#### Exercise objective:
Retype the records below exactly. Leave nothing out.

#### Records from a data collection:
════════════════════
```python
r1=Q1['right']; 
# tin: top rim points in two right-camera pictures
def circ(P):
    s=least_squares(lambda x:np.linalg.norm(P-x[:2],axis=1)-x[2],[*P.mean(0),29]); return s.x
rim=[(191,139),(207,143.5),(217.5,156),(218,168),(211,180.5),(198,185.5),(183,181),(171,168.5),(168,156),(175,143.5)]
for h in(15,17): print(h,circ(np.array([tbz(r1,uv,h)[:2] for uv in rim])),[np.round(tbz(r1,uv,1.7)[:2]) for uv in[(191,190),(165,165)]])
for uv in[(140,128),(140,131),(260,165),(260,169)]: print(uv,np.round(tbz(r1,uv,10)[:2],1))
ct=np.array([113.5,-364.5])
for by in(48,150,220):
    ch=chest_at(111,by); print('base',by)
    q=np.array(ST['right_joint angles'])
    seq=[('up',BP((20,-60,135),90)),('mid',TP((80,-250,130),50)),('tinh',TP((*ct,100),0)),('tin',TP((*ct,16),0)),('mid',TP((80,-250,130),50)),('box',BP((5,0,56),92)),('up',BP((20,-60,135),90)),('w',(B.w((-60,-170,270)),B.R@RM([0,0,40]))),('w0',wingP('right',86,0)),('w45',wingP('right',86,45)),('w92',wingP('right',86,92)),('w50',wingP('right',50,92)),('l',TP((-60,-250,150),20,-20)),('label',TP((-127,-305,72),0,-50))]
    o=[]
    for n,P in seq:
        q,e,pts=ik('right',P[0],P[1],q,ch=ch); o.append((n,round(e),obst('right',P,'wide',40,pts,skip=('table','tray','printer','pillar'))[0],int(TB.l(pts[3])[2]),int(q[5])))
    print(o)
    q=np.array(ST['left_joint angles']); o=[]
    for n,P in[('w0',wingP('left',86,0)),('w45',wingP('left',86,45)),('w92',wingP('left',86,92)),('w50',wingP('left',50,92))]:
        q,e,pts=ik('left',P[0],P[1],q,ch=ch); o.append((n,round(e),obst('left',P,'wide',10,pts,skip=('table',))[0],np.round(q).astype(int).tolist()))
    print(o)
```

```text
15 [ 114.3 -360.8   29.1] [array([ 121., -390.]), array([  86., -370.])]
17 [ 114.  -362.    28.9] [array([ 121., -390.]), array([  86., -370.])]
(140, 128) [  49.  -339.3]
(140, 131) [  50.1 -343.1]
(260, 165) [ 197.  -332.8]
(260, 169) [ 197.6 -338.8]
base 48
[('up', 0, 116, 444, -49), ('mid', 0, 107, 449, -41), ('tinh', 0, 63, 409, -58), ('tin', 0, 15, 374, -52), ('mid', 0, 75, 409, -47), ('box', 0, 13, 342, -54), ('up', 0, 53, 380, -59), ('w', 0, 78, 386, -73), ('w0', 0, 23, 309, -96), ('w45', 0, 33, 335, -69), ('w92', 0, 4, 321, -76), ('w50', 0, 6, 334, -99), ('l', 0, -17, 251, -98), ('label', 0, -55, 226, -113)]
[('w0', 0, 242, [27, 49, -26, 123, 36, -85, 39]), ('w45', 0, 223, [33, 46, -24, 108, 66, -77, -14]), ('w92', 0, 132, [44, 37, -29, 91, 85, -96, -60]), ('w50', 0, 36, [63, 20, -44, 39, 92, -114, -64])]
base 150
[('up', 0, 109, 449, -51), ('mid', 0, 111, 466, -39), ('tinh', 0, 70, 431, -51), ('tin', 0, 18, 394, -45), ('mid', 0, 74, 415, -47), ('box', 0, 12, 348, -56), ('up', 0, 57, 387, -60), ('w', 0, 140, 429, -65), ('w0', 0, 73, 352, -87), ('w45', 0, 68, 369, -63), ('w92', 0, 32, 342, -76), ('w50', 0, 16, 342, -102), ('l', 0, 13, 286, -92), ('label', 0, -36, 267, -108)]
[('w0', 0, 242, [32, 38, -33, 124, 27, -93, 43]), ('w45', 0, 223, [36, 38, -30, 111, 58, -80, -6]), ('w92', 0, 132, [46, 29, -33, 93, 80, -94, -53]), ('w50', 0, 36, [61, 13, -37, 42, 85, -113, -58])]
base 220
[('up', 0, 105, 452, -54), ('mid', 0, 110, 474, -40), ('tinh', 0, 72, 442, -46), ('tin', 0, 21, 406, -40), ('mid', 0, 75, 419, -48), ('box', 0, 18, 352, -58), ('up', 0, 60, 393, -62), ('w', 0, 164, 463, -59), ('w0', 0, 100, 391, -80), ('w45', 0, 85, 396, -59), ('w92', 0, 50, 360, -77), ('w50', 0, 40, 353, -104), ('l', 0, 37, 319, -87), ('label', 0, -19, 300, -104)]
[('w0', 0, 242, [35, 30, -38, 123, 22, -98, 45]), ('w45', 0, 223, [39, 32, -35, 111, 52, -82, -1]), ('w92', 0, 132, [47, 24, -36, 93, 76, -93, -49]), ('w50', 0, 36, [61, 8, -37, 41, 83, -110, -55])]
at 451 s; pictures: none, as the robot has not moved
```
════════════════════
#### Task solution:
```python
r1=Q1['right']; 
# tin: top rim points in two right-camera pictures
def circ(P):
    s=least_squares(lambda x:np.linalg.norm(P-x[:2],axis=1)-x[2],[*P.mean(0),29]); return s.x
rim=[(191,139),(207,143.5),(217.5,156),(218,168),(211,180.5),(198,185.5),(183,181),(171,168.5),(168,156),(175,143.5)]
for h in(15,17): print(h,circ(np.array([tbz(r1,uv,h)[:2] for uv in rim])),[np.round(tbz(r1,uv,1.7)[:2]) for uv in[(191,190),(165,165)]])
for uv in[(140,128),(140,131),(260,165),(260,169)]: print(uv,np.round(tbz(r1,uv,10)[:2],1))
ct=np.array([113.5,-364.5])
for by in(48,150,220):
    ch=chest_at(111,by); print('base',by)
    q=np.array(ST['right_joint angles'])
    seq=[('up',BP((20,-60,135),90)),('mid',TP((80,-250,130),50)),('tinh',TP((*ct,100),0)),('tin',TP((*ct,16),0)),('mid',TP((80,-250,130),50)),('box',BP((5,0,56),92)),('up',BP((20,-60,135),90)),('w',(B.w((-60,-170,270)),B.R@RM([0,0,40]))),('w0',wingP('right',86,0)),('w45',wingP('right',86,45)),('w92',wingP('right',86,92)),('w50',wingP('right',50,92)),('l',TP((-60,-250,150),20,-20)),('label',TP((-127,-305,72),0,-50))]
    o=[]
    for n,P in seq:
        q,e,pts=ik('right',P[0],P[1],q,ch=ch); o.append((n,round(e),obst('right',P,'wide',40,pts,skip=('table','tray','printer','pillar'))[0],int(TB.l(pts[3])[2]),int(q[5])))
    print(o)
    q=np.array(ST['left_joint angles']); o=[]
    for n,P in[('w0',wingP('left',86,0)),('w45',wingP('left',86,45)),('w92',wingP('left',86,92)),('w50',wingP('left',50,92))]:
        q,e,pts=ik('left',P[0],P[1],q,ch=ch); o.append((n,round(e),obst('left',P,'wide',10,pts,skip=('table',))[0],np.round(q).astype(int).tolist()))
    print(o)
```

```text
15 [ 114.3 -360.8   29.1] [array([ 121., -390.]), array([  86., -370.])]
17 [ 114.  -362.    28.9] [array([ 121., -390.]), array([  86., -370.])]
(140, 128) [  49.  -339.3]
(140, 131) [  50.1 -343.1]
(260, 165) [ 197.  -332.8]
(260, 169) [ 197.6 -338.8]
base 48
[('up', 0, 116, 444, -49), ('mid', 0, 107, 449, -41), ('tinh', 0, 63, 409, -58), ('tin', 0, 15, 374, -52), ('mid', 0, 75, 409, -47), ('box', 0, 13, 342, -54), ('up', 0, 53, 380, -59), ('w', 0, 78, 386, -73), ('w0', 0, 23, 309, -96), ('w45', 0, 33, 335, -69), ('w92', 0, 4, 321, -76), ('w50', 0, 6, 334, -99), ('l', 0, -17, 251, -98), ('label', 0, -55, 226, -113)]
[('w0', 0, 242, [27, 49, -26, 123, 36, -85, 39]), ('w45', 0, 223, [33, 46, -24, 108, 66, -77, -14]), ('w92', 0, 132, [44, 37, -29, 91, 85, -96, -60]), ('w50', 0, 36, [63, 20, -44, 39, 92, -114, -64])]
base 150
[('up', 0, 109, 449, -51), ('mid', 0, 111, 466, -39), ('tinh', 0, 70, 431, -51), ('tin', 0, 18, 394, -45), ('mid', 0, 74, 415, -47), ('box', 0, 12, 348, -56), ('up', 0, 57, 387, -60), ('w', 0, 140, 429, -65), ('w0', 0, 73, 352, -87), ('w45', 0, 68, 369, -63), ('w92', 0, 32, 342, -76), ('w50', 0, 16, 342, -102), ('l', 0, 13, 286, -92), ('label', 0, -36, 267, -108)]
[('w0', 0, 242, [32, 38, -33, 124, 27, -93, 43]), ('w45', 0, 223, [36, 38, -30, 111, 58, -80, -6]), ('w92', 0, 132, [46, 29, -33, 93, 80, -94, -53]), ('w50', 0, 36, [61, 13, -37, 42, 85, -113, -58])]
base 220
[('up', 0, 105, 452, -54), ('mid', 0, 110, 474, -40), ('tinh', 0, 72, 442, -46), ('tin', 0, 21, 406, -40), ('mid', 0, 75, 419, -48), ('box', 0, 18, 352, -58), ('up', 0, 60, 393, -62), ('w', 0, 164, 463, -59), ('w0', 0, 100, 391, -80), ('w45', 0, 85, 396, -59), ('w92', 0, 50, 360, -77), ('w50', 0, 40, 353, -104), ('l', 0, 37, 319, -87), ('label', 0, -19, 300, -104)]
[('w0', 0, 242, [35, 30, -38, 123, 22, -98, 45]), ('w45', 0, 223, [39, 32, -35, 111, 52, -82, -1]), ('w92', 0, 132, [47, 24, -36, 93, 76, -93, -49]), ('w50', 0, 36, [61, 8, -37, 41, 83, -110, -55])]
at 451 s; pictures: none, as the robot has not moved
```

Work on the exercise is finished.